None of the boys he’d made any kind of friends with lived near him. Soon his route home left him alone with the November dark, which he could have imagined the houses were hauling down from the sky. The dark had moved into his grandmother’s house. The faltering light of the streetlamp beyond the unreasonably long drive showed him the key in his hand. The jerky shadow of a branch of the tree that hid the house from passers-by clawed at his wrist as he unlocked the front door.
Like his grandmother, it was half as tall again as Jonathan. The dimmest stretch of the glow from the streetlamp twitched underfoot as he sprinted to turn on the jangling chandelier. Its grudging illumination lent him the courage to shut himself in before dashing to switch on the kitchen light. He dropped his schoolbag on the table with a thump that seemed both too loud and dwarfed by the room, and hauled open the refrigerator to pour himself a drink. At once he knew what he could write.
He spread his books across the table and sat on the least creaky chair. “I’m going to say some nice things about you, grandma,” he murmured. “I’ll read you them when I’ve finished.”
He wished he hadn’t thought of that — it made him nervous of the silence around him and behind him. Having ceased its mousy scurrying across the page, the nib emitted a blot like an emphatic full stop. He crossed out the sentence that seemed eager to complete itself. Mr Foster said you had to show your first draft as well as your finished work, though Jonathan’s grandmother had kept saying it looked untidy. The idea of her prowling soundlessly behind him to crane over his shoulder made him feel steeped in the lurking chill of the house. “I’ll read you what I’ve written,” he said as loudly as he dared.

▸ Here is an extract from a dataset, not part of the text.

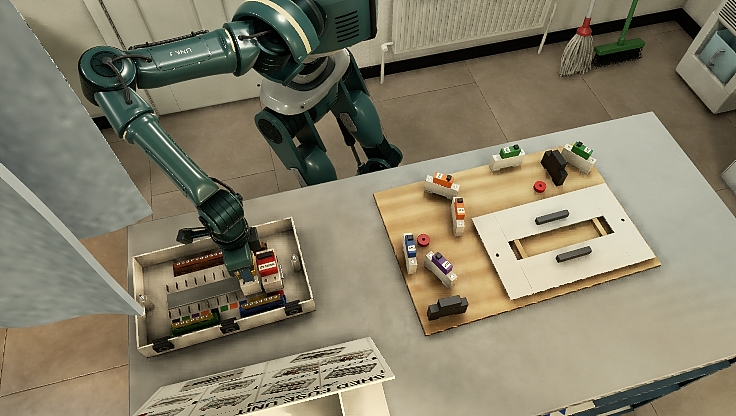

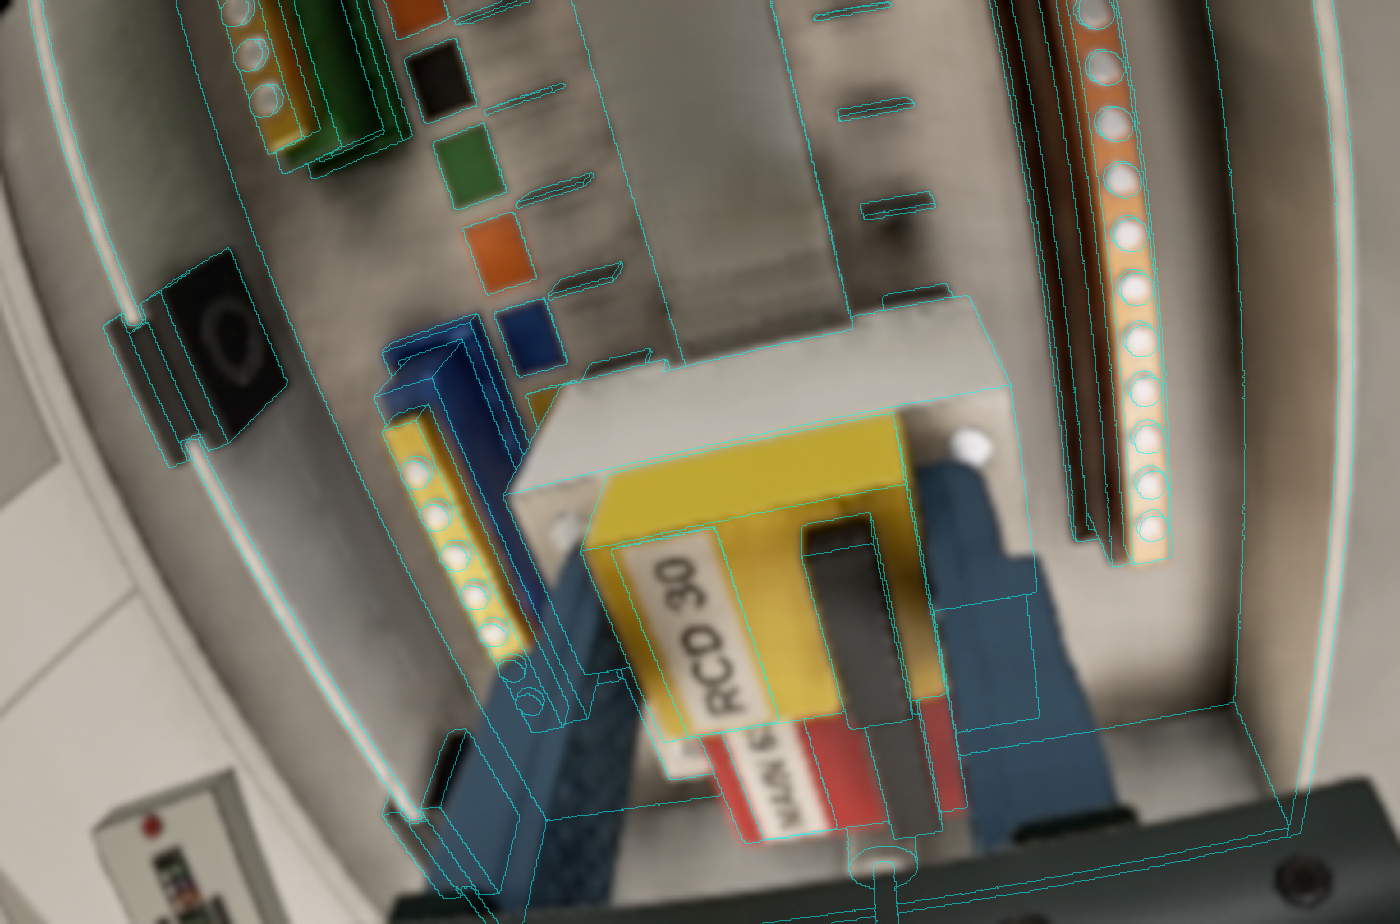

He wanted to believe she was at least as distant as her room. He raised his voice so that it would be audible up there, and didn’t realise it was deafening him to any sounds until he was asked “Have you brought someone home, Jonathan?”
“Just doing my homework,” he found the breath to tell his mother as she and Trudy marched along the hall.
“Why, do you have to read it to your class?” She kissed his forehead before stooping to examine his homework while Trudy looked uncertain whether to do either. Eventually his mother straightened up and blinked at his forehead as though she had a mind to take back the kiss. “Well, if that’s how you remember it, Jonathan.”